Dans une dizaine de jours, Leo Varadkar deviendra le nouveau Premier ministre de la République d’Irlande. La nomination de ce jeune métis homosexuel devrait faire l’effet d’une bombe dans cette nation traditionnellement catholique et endogame. Et pourtant, cela ne surprendra pas les observateurs les plus avertis, conscients du nouveau virage pris par le Tigre celtique depuis une trentaine d’années.
Cette volonté de « faire avancer l’Irlande » (slogan du candidat Varadkar) s’explique par les mêmes raisons que dans le reste de l’Europe : le traumatisme d’une guerre, le rejet de valeurs traditionnelles supposément responsables de ce conflit et la perte de vitesse de la religion structurante.
Si la France ou l’Allemagne ont subi rapidement les conséquences du concile Vatican II, l’Église d’Irlande a, elle, conservé son rôle de lobbying politique jusqu’aux années 1990. Mais soucieuse de donner l’image dynamique d’une religion Bisounours, de plaire à l’Homo festivus, le clergé irlandais s’est peu à peu déchaussé de son rôle politique.
Le résultat est sans appel : là où la religion catholique fondait l’identité irlandaise – en opposition à l’anglicanisme des Britanniques – et structurait la société en imposant un principe de précaution bienvenu, là où 88 % de la population assistait à la messe dominicale au début des années 90, il ne reste plus rien. Ou, plutôt, il est né autre chose.
La sphère politique ayant été désertée par les responsables religieux, et la nature ayant horreur du vide, une autre idéologie est apparue.
Aujourd’hui, 16 % des Irlandais assistent régulièrement à la messe ; en 2015, les Irlandais ont voté pour le mariage homosexuel, avant de voter en 2016 pour la reconnaissance des identités de genre. Et si l’avortement reste le dernier bastion du catholicisme, les assauts des chemises roses du progrès devraient bientôt changer la donne. On remerciera les idéologies et concepts importés par les grandes entreprises américaines (fer de lance de l’ubérisation) que sont Apple, Google, Facebook ou Airbnb.

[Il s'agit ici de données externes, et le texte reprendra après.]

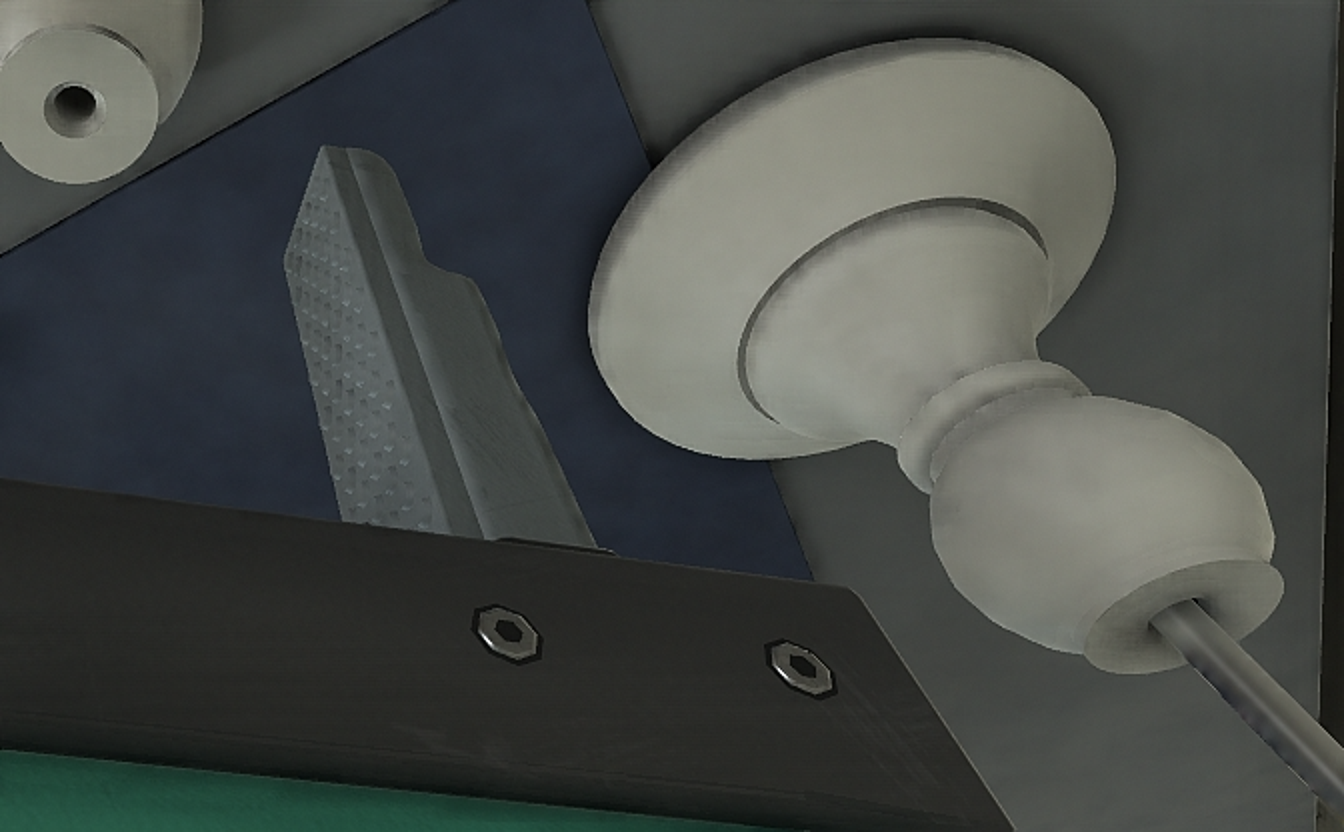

Mais, finalement, comme le résume The Irish Times, c. L’Irlande a donc son Macron, son Trudeau, son Magnette, son Obama ou son Kennedy. L’Irlande s’est trouvé un bon copain, un young leader trendy, et dynamique… Un homme de son temps.
Mais le problème de ces hommes, c’est justement qu’une fois « leur temps » passé, ils ne sont plus rien et n’ont rien laissé. Et si la politique est l’art d’œuvrer pour ses successeurs, alors le progressisme est la mort de la politique.